In a letter to shareholders the bank’s chairman Philip Chronican and chief executive Ross McEwan said NAB was drawing on its experience in dealing with the global financial crisis by taking early and decisive action.

The bank has also slashed its dividend by 64 per cent to preserve capital.

“Our result for the half-year ending March 31 has been materially impacted by the COVID-19 pandemic, with cash earnings (ex large notable items) declining 24.6 per cent relative to the first half of 2019,” the letter said.

“We entered this crisis in a robust position, with our capital significantly strengthened over recent years.

“Our regulators have provided guidance on dividends and capital to manage the overall stability of the financial system, and we have also had to make hard decisions on these matters with a long-term view.

“In light of the uncertain economic outlook due to the COVID-19 pandemic, we are taking proactive steps to build capital via an equity raising and a reduction in the interim dividend.

“These actions are intended to provide NAB with sufficient capacity to continue supporting our customers through the challenging times ahead, as well as increasing NAB’s capital level to assist to manage through a range of possible scenarios, including a prolonged and severe economic downturn.”

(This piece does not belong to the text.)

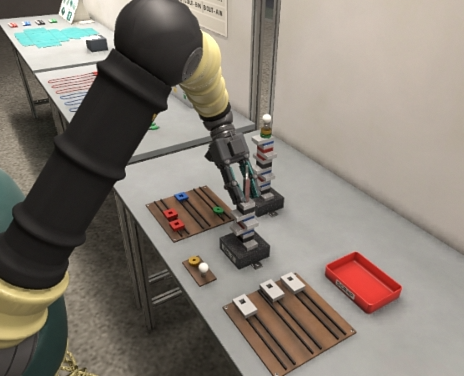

In its investor presentation, NAB said the duration and magnitude of impact from COVID-19 was “highly uncertain” and would depend on the timing and phasing of the recovery and the effectiveness of Government support.

It expects unemployment to rise sharply to 11.7 per cent by June and progressively reduce in 2021.

It said cutting the dividend was a “difficult decision which reflects a balance between returning capital to our shareholders and retaining a strong balance sheet in this environment”.

It forecast the Australian economy would not return to its pre-COVID 19 levels until 2022.

The offer is expected to increase the bank’s Common Equity Tier 1 Capital (CET1) ratio to 11.2 per cent from 10.39 per cent.

The institutional placement will be $14.15 compared with the closing price on Friday of $15.76.

About $12 billion has now been raised by ASX-listed companies to deal with the COVID-19 crisis. Charter Hall Retail REIT today announced would raise $275 million while Domain has increased its debt by $80 million.